Un paseo matinal relajado y tranquilo por la localidad de Errigoiti permite comprobar la oportuna calma que propicia el silencio. Silencio de recogimiento ante el Humilladero de San Antonio. En su interior el Cristo crucificado es flanqueado por los santos San Antonio Abad y San Antonio de Padua.

Silencio de veneración para contemplar el edificio renacentista de la Iglesia de Nuestra Señora de Idibaltzaga. Se trata de un edificio de estilo renacentista donde se conserva en la fachada meridional una portada manierista trazada sobre un  arco   triunfal de medio punto enmarcado entre pilastras.

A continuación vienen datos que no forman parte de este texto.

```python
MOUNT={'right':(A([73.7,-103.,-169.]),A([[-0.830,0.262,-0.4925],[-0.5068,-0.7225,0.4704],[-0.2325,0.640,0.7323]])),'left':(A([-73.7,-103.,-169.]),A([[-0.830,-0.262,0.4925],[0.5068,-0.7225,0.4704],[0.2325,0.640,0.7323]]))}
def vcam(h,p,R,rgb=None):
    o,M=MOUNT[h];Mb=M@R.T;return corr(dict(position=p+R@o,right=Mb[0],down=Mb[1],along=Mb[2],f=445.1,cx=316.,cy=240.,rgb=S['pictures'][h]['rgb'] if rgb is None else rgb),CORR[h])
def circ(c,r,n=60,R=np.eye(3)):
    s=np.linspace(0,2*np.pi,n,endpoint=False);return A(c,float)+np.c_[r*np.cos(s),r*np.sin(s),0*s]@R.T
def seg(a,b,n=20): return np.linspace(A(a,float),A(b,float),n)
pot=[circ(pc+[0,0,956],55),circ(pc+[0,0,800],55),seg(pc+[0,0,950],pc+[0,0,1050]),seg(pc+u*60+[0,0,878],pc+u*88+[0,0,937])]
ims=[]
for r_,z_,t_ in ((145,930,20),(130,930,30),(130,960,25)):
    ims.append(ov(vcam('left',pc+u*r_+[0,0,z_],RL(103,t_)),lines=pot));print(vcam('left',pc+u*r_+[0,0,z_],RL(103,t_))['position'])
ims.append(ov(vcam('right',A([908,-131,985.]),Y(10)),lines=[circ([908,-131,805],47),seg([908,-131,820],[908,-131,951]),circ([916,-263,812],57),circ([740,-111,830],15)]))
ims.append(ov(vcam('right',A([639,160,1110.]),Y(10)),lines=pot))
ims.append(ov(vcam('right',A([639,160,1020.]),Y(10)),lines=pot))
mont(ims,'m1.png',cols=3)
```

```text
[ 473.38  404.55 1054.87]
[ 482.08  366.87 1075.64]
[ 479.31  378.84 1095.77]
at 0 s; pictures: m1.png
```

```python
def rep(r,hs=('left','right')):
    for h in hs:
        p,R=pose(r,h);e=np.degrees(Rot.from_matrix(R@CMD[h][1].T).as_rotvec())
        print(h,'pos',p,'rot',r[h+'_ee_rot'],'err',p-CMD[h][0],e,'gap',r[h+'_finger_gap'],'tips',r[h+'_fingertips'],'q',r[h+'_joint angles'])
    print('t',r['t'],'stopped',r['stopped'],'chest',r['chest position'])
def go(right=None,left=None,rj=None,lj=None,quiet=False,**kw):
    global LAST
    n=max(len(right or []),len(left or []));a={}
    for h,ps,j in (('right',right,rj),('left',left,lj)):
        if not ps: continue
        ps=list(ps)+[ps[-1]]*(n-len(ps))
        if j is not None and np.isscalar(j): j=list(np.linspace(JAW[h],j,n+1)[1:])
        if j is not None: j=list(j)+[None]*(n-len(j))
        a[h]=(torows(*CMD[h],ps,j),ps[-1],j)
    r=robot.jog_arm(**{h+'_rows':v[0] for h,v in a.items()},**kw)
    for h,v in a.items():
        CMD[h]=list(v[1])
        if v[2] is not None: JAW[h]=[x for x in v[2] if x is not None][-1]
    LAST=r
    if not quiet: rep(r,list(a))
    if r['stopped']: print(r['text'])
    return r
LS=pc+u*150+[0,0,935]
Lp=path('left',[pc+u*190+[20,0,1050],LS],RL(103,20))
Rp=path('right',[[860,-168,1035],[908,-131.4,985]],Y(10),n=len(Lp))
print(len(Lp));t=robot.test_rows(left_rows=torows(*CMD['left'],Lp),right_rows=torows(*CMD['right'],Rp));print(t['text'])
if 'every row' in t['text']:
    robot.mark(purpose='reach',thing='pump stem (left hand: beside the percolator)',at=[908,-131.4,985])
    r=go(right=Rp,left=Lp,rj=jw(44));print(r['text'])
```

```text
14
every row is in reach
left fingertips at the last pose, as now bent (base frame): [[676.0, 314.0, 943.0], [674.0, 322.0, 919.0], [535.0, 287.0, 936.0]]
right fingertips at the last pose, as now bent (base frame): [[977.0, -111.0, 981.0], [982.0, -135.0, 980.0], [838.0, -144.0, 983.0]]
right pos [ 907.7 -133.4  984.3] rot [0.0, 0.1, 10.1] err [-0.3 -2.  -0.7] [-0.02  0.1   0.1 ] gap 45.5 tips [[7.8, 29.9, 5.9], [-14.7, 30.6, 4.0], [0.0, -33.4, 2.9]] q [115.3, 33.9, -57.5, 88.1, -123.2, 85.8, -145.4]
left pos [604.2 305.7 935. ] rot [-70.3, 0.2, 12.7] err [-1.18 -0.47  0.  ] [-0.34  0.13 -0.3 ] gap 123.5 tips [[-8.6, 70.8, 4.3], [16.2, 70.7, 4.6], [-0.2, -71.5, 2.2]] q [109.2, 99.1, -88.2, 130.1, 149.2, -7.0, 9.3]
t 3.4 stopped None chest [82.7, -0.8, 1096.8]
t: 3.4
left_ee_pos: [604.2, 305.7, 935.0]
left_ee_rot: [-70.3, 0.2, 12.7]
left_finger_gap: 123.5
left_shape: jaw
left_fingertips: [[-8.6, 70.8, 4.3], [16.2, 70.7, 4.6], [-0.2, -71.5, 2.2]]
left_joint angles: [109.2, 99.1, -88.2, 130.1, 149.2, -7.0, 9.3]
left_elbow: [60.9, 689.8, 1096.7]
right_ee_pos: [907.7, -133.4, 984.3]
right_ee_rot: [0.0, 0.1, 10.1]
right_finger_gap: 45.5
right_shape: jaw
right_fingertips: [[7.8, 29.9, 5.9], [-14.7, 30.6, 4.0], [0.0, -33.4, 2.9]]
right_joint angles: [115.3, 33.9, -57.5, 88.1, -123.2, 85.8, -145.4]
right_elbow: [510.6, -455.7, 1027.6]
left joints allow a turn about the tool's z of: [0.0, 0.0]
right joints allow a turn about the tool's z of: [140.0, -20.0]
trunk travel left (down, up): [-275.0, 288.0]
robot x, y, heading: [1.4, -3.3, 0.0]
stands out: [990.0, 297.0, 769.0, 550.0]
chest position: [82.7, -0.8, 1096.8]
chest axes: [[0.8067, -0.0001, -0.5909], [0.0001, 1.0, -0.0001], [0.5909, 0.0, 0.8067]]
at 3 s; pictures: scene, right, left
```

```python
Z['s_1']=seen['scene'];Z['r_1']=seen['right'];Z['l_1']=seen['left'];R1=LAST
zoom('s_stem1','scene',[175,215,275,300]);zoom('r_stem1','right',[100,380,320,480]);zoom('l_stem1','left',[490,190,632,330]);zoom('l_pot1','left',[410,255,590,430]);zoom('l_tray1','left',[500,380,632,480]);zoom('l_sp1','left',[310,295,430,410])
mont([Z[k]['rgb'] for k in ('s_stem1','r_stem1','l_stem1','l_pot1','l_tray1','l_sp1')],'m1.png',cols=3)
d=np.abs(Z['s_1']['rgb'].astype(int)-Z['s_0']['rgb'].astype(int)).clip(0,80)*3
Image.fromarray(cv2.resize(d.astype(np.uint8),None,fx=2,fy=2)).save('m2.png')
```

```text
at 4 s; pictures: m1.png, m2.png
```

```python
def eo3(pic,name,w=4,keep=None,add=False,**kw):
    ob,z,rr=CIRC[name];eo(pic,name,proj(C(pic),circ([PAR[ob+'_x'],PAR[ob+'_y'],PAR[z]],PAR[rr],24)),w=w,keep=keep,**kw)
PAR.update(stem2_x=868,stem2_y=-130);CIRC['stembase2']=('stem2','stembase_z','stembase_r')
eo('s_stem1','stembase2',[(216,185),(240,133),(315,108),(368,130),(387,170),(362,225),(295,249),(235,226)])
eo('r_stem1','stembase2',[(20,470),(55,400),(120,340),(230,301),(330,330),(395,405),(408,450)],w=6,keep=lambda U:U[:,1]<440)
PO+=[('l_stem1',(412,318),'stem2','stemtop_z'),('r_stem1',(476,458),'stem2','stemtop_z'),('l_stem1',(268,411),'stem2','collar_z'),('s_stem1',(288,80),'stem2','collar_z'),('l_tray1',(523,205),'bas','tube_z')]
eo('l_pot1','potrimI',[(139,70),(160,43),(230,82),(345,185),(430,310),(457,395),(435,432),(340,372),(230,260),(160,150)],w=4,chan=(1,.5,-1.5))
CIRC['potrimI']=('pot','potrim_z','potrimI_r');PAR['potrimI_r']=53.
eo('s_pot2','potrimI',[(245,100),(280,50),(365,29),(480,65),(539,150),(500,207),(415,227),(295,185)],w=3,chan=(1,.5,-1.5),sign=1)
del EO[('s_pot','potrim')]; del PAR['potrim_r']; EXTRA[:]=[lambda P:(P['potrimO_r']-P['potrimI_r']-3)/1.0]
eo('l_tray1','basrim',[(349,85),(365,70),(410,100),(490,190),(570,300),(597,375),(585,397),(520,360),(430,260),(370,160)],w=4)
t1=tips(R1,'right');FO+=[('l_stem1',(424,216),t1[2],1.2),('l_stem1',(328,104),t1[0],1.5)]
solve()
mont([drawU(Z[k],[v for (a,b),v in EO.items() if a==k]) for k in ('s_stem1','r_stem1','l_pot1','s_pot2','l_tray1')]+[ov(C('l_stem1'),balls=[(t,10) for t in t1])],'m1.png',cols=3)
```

Coronado por un relieve de la asunción al que flanquean San Pedro con las llaves, abajo retratado, y San Pablo con la espada.

Las vetustas encinas y robles, como el de la imagen inferior, complementan el conjunto monumental de Elexalde. En esta ocasión el silencio se ve alterado por el tránsito de un solitario vehículo que atraviesa la carretera que conduce al cementerio. La Villa  de Errigoti  se encuentra un poco más abajo de la ladera, que fue fundada por el Señor de Bizkaia, el Infante Don  Juan en 1376.

Toca perturbar un poco el ambiente. Abandonar la calma y relax que se respirar por estos parajes.  Tomar el vehículo particular y  subir hasta la barriada de Metxikas. De nuevo silencio sepulcral al aparcar.  Roto por el piar de esta ave rapaz que sobrevuela nuestra cabeza. Nos barrunta sus dominios sobre el territorio que atravesamos.

Coronada la Ermita de Santa Cruz en la barriada de Bizkaigane, la vista panorámica resulta espectacular en un día soleado. Permite distinguir sin reparos la colonización de los pinos por todo tipo de propiedades que circundan los terrenos que alcanza a vislumbra nuestra vista. Aunque el bosque autóctono, permanece en esta atalaya, los castaños cubren el perímetro de la Ermita y este majestuoso acebo convive con el edificio religioso en buena armonía. De nuevo silencio comedido.

Toca regresar. Los grillos con sus cantos alteran la monotonía silenciosa. Las mariposas buscan  libar el néctar de las flores primaverales que lucen sus mejores colores durante esta primavera. Como le ocurre a esta colias crocea que intenta camuflarse para pasar desapercibida en las praderas de pasto. Silencio campestre.

Antes de emprender el camino a casa, un nuevo testimonio sonoro del silencio estruendoso que se percibe en el entorno de la ermita de San Lorenzo. Sentado sobre una mesa de este área de descanso, con la vista centrada sobre las antiguas escuelas y el robledal colindante, el sigilo y recogimiento sólo lo modifican las aves con sus cantos.